There he enters into contact with leading art movements, and discovers Chagal among others.

“This was very powerful. I was 18 and I was coming from a country where there was nothing. It was my first contact with the avant garde, with Juan Gris and Chagal. But it was the latter who influenced me in a very special way since with him I discovered the autobiographical work, poetry and dreams. I understood that even a cup of coffee is autobiographical and this helped me give transcendence to everyday things”.

On returning to Barcelona the contrast between the world he had just known and the limited reality that surrounded him awakened in him the desire for adventure. His only thought was to discover new horizons.

An altarpiece painter of fame in the Philippines

In 1960 his search for new horizons took him to Marseilles, where he embarked for Hong Kong and from there for the Philippines. He settled in Manila, a city where he lived for almost 5 years and where he became well recognized as a painter of religious murals and altarpieces.

His work would pave the way to meeting the painter and art patron Fernando Zobel who, enthusiastic over Roca Bon’s fine technique, put him in charge of the restoration of his important collection of colonial art.

While meeting the difficult demands of his restoration work, Roca Bon, in addition, produced a large number of oils and watercolours and exhibited them at the Luz gallery in Manila.

Religious orders in the Philippines commissioned him to do many mural and altarpiece paintings, but the artist growing homesick for Europe decided to return there in 1965.

The search for the dream-like in everyday things.
Between Barcelona and Amsterdam through Paris, (1965 – 1971), the work of the artist, who was fascinated by the intimacy of the Dutch homes, showed in this period a search for the dream-like in genre painting.
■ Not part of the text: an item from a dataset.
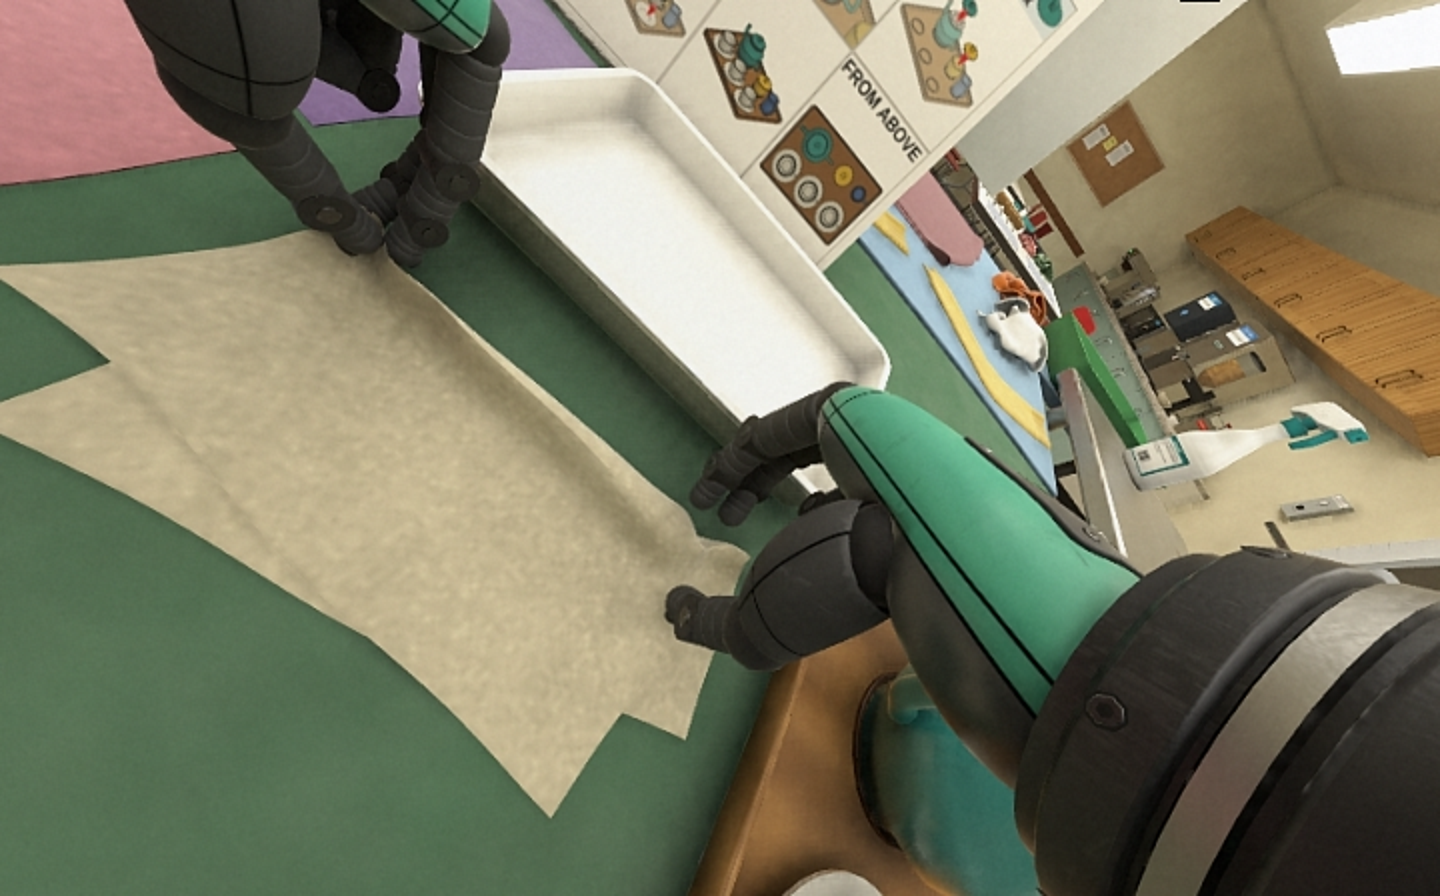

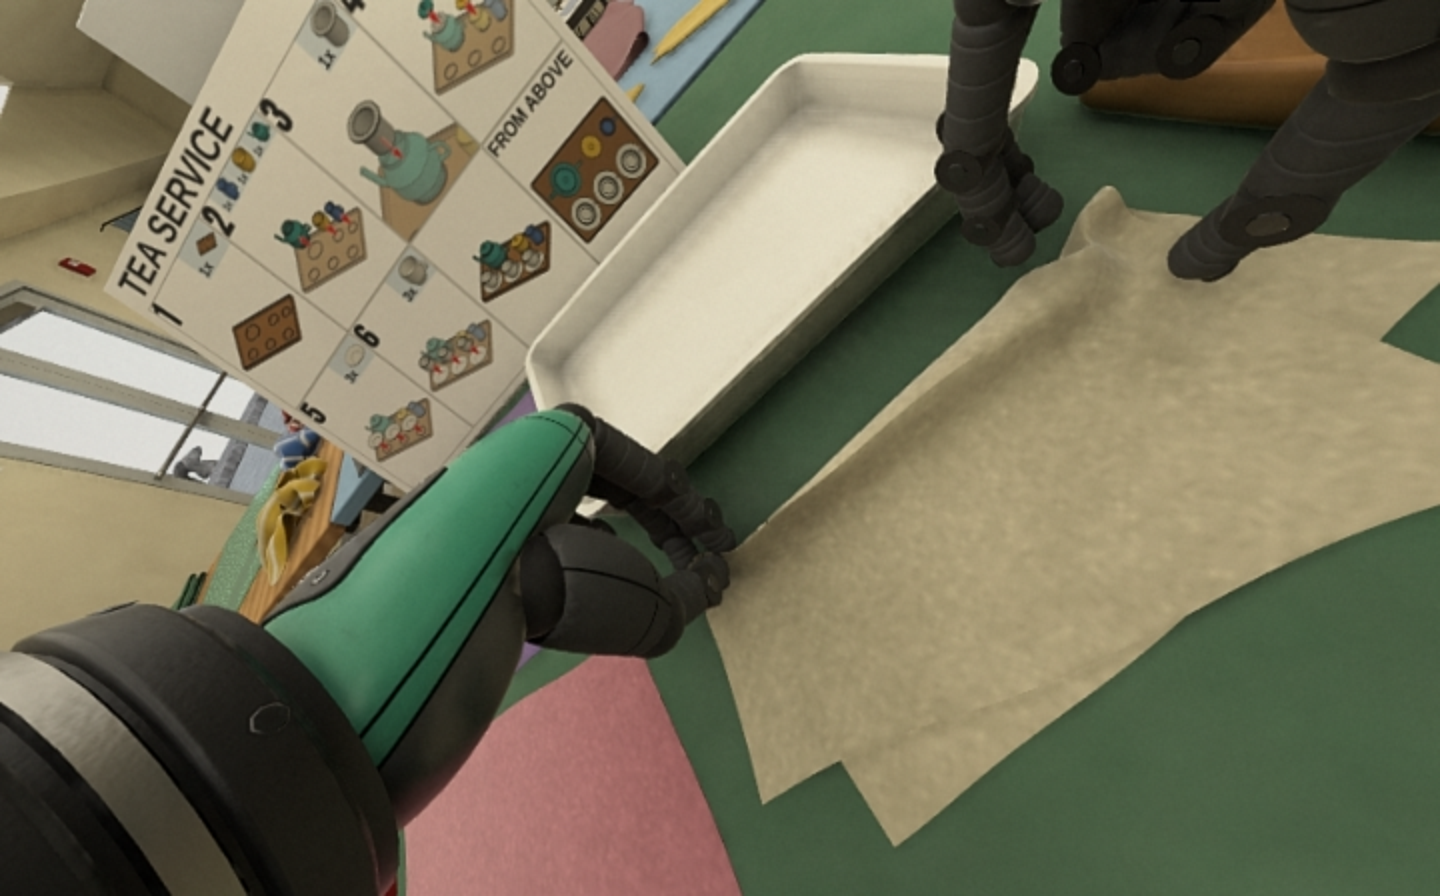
This yearning to “express the inexpressible”, to find a mystical space that “invites to meditation, silence, and reflection”, would lead to his present painting period: one which allows him to express “silences”, sounds, a state of being”; in which spaces are positive, mystical, well ordered, geometric and unpeopled, in which the transcendent is extracted from the banal.

In search of Catalan Romanic art in New York

With the intention of seeing the Romanic Catalan art, Roca Bon made his first trip to New York City in 1971, where he resided for over a year.
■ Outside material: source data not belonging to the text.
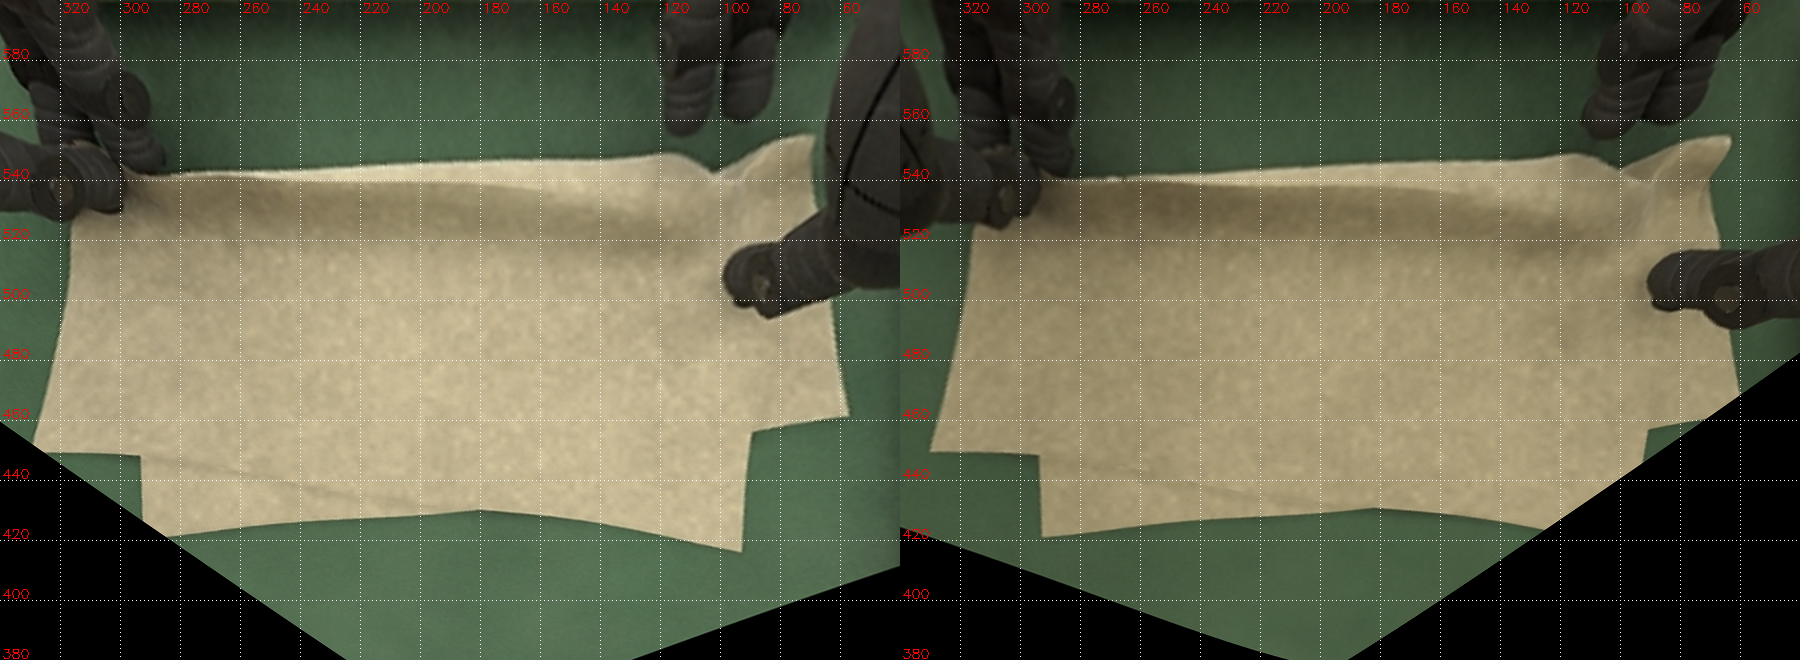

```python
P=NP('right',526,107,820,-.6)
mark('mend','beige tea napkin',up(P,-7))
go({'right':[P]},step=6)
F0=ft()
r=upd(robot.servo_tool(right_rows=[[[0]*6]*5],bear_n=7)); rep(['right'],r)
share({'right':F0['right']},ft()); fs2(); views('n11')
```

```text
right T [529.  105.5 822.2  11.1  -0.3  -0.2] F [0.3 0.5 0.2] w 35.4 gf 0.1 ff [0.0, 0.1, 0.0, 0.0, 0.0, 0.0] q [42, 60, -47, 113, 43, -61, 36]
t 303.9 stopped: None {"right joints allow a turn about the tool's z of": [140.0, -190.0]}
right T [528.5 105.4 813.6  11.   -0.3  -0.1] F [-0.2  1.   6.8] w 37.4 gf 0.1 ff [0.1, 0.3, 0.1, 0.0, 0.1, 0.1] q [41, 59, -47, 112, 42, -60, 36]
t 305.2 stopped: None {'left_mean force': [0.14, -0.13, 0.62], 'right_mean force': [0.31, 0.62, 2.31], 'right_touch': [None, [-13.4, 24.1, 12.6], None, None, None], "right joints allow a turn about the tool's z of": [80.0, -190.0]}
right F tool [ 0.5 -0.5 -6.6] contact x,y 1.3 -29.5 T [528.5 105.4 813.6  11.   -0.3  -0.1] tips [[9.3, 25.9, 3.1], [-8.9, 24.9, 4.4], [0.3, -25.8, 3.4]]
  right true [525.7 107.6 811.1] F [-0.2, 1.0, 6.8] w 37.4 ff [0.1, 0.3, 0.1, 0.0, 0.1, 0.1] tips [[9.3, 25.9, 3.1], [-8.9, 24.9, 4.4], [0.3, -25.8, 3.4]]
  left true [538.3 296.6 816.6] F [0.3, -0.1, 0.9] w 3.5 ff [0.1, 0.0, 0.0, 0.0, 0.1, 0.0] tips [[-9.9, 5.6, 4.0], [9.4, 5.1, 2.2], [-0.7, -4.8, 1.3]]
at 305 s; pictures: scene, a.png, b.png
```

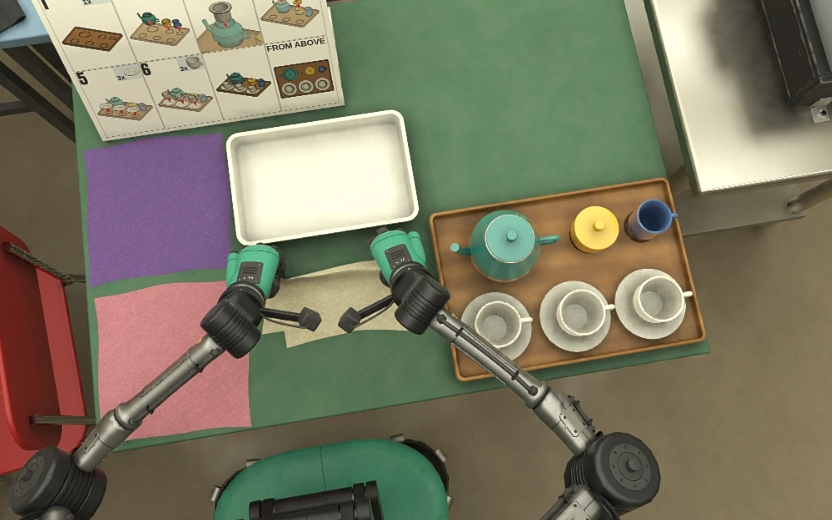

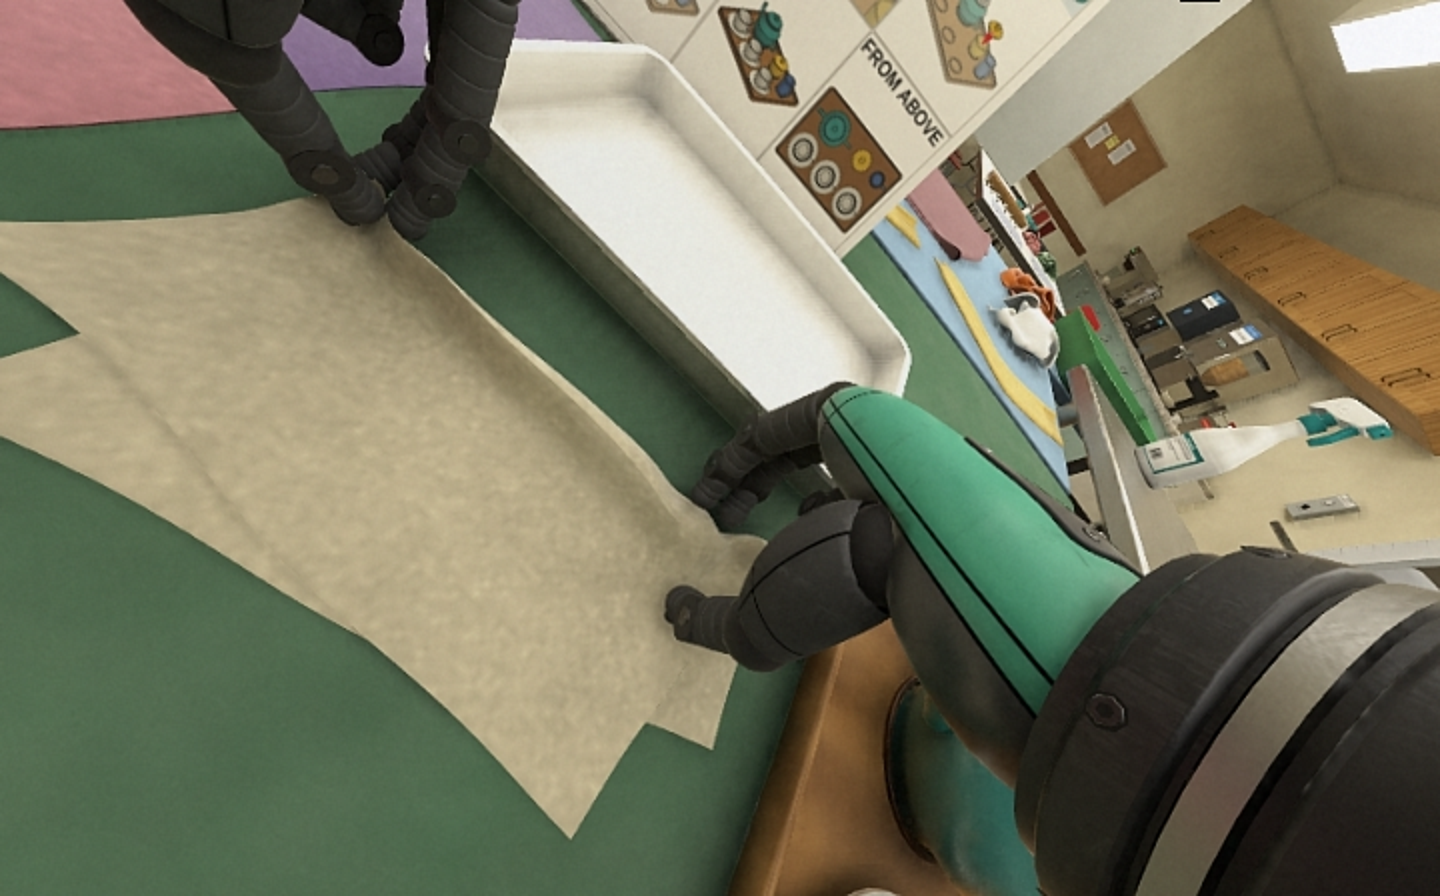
While there he formed a relationship with the gallery owner, Mario Braders, and in addition worked in encaustics and serigraphy. About his museum visits he comments, “Almost nothing interested me, except the atmosphere of the museum of Modern Art”; – it was there he made contact with the abstract expressionism of Appell.

Strongly attracted by the city and its architecture he said, “I was impressed by the bridges, the lights at night and above all I was surprised that people talked much in the street. The population was affected by the Vietnam War”.

His friend the painter, Carlos Mensa, with whom he shared a studio in Barcelona, put him in contact with Kura King, in New York.

“He helped me contact artists and galleries. But Kura King, as many other well known painters I met, have been friends but have not influenced my work. With him I spoke of “the value of painting, but not of painting in itself.”

Years later, the life of Roca Bon and his professional experiences in this city would inspire the movie “Ivorsi”, which was filmed in the Romanic cloisters of New York and in a mountain village of the catalan pyrinees, Llavorsi.

From the icon to mystic geometry

The icon became a springboard bringing him closer to abstract art, and to mystical geometry. Through the technical discipline that its realization demands, icons give wings to the painter in search of new archetypes.

Little by little his canvas moved away from the dream-like, and gave way to a swarm of geometric works, as though a virtual reality board, they assisted the senses towards metaphysical realms.

Forty years dedicated to painting has produced the magic of maturity. Although he confesses, “It is perhaps because I do not know how to do anything else”, no-one can deny that Roca Bon not only knows well his trade but has known how to place it at the service of humanity.”